According to a report released by a watchdog group, between 2003 and 2015 the U.S. government conducted experiments in which scientists euthanized dogs and cats from overseas and fed their remains to laboratory cats for research.
The U.S. Department of Agriculture's lab in Maryland reportedly purchased 400 dogs from Colombia, Brazil and Vietnam and over 100 cats from China and Ethiopia for the research, according to NBC News, which added that not only were dog remains fed to cats but cat remains were injected into mice.
The watchdog group, the White Coat Waste Project (WCWP), gleaned its data from USDA research publications. The group’s report stated, "Some of these cats and dogs were purchased by the government from the same Asian meat markets that the U.S. Congress roundly condemned in a House Resolution" in 2018.
The USDA’s own reports said some of the experiments were intended to analyze forms of a parasite that causes toxoplasmosis. NBC News added, “The experiments were carried out at the USDA's Agricultural Research Service's Animal Parasitic Disease Laboratory in Beltsville, Md. The facility was already under fire from some lawmakers for killing cats intentionally infected with T. Gondii, the parasite that causes toxoplasmosis.”
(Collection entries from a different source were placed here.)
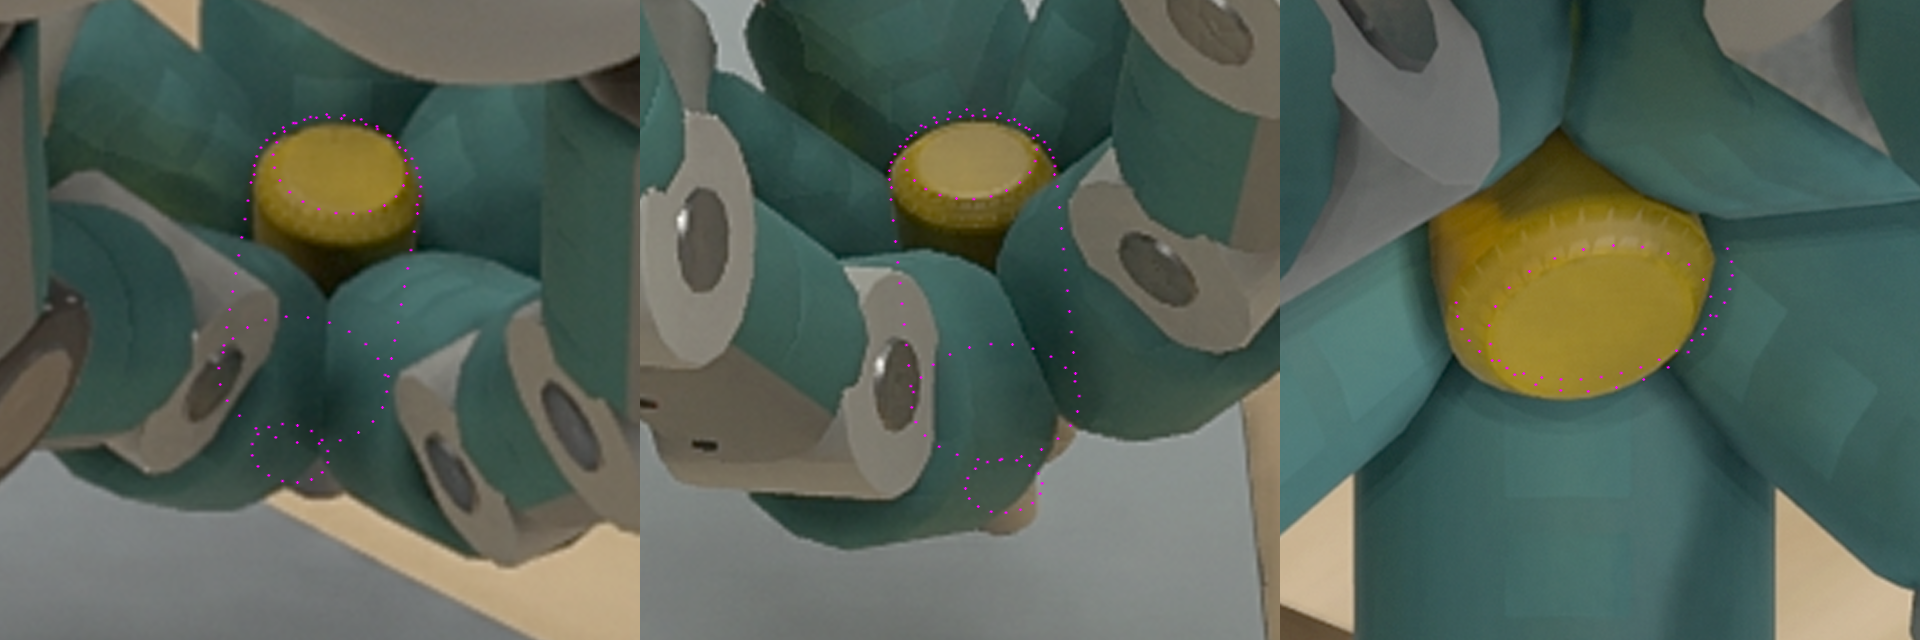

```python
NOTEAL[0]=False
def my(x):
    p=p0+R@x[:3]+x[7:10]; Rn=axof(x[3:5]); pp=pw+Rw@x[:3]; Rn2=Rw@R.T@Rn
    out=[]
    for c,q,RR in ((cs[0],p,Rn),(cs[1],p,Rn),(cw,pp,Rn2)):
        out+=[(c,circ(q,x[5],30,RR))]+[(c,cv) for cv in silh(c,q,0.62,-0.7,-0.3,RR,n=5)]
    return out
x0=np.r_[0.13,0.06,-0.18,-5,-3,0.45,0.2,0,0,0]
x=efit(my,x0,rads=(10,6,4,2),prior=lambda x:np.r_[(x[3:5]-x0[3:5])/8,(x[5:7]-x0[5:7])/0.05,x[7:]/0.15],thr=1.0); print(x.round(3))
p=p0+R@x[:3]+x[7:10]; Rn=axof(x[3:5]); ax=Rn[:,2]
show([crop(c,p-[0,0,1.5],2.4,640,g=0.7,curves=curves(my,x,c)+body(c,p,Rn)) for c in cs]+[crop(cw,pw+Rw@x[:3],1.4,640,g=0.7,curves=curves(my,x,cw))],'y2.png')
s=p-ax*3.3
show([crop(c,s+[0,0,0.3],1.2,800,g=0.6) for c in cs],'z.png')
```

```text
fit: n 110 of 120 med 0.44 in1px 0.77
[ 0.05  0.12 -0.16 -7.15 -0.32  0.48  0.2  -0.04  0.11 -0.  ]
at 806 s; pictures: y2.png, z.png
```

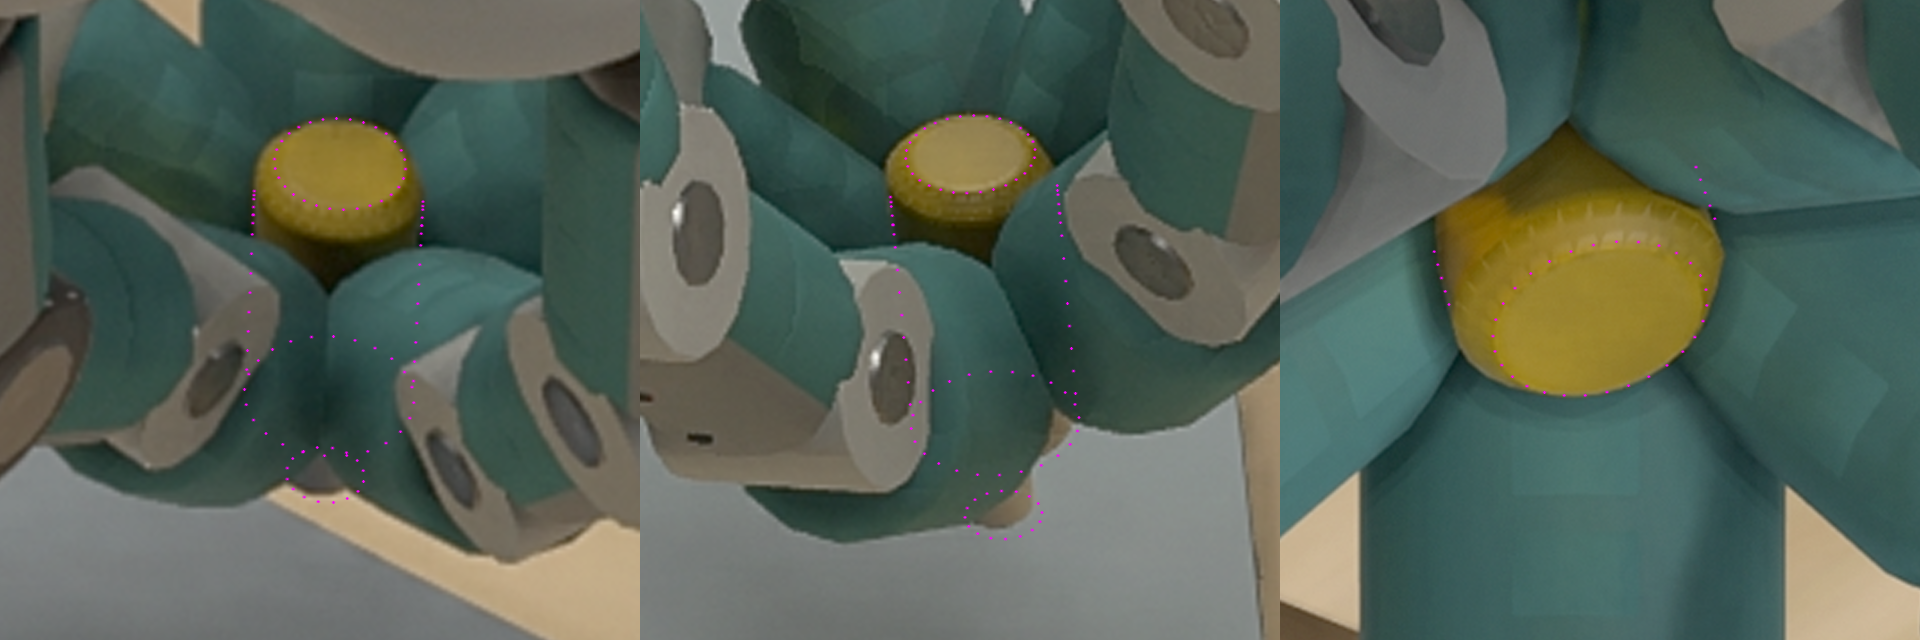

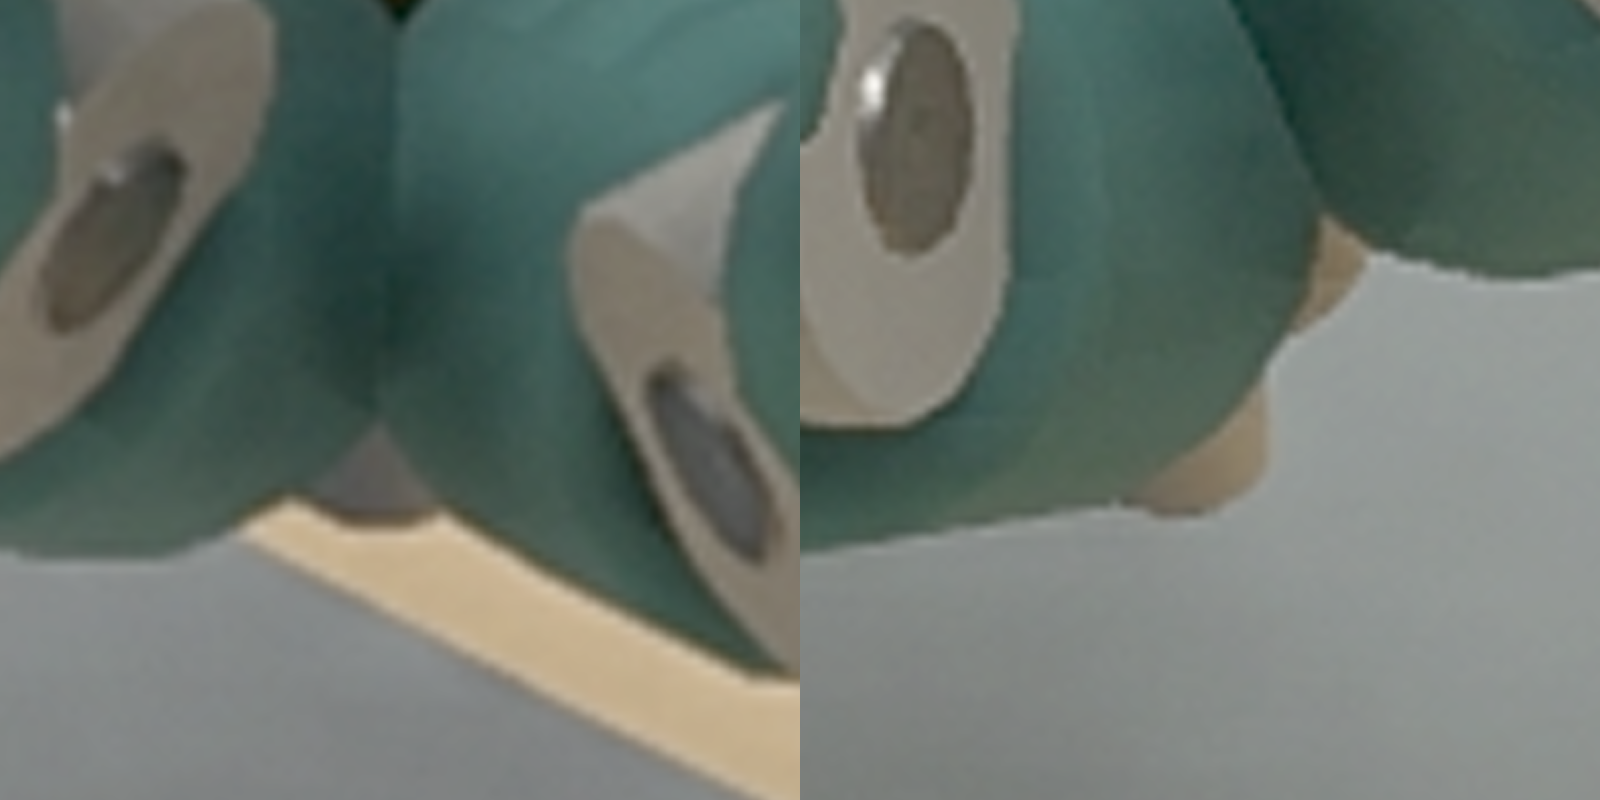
Rep. Brian Mast (R-FL), who has cosponsored legislation called the Kittens in Traumatic Testing Ends Now — or KITTEN — Act, stated, "The details of these kitten experiments keep getting worse and they need to end now. The fact that the USDA has been rounding up pets and other innocent dogs and cats in foreign countries —including at Chinese meat markets condemned by Congress — killing them and feeding them to lab cats back here in the States is simply disgusting and unjustifiable."
Mast also stated, "The fact that we need a piece of legislation to tell the federal government to stop killing kittens is ridiculous on its face. But what's even worse is, when you hear the details that the government is actually breeding hundreds of these cats just to intentionally feed them parasite-ridden raw meat and then kill them even though they're perfectly healthy."
According to the Centers for Disease Control and Prevention:
Toxoplasmosis is considered to be a leading cause of death attributed to foodborne illness in the United States. More than 40 million men, women, and children in the U.S. carry the Toxoplasma parasite, but very few have symptoms because the immune system usually keeps the parasite from causing illness.However, women newly infected with Toxoplasma during or shortly before pregnancy and anyone with a compromised immune system should be aware that toxoplasmosis can have severe consequences.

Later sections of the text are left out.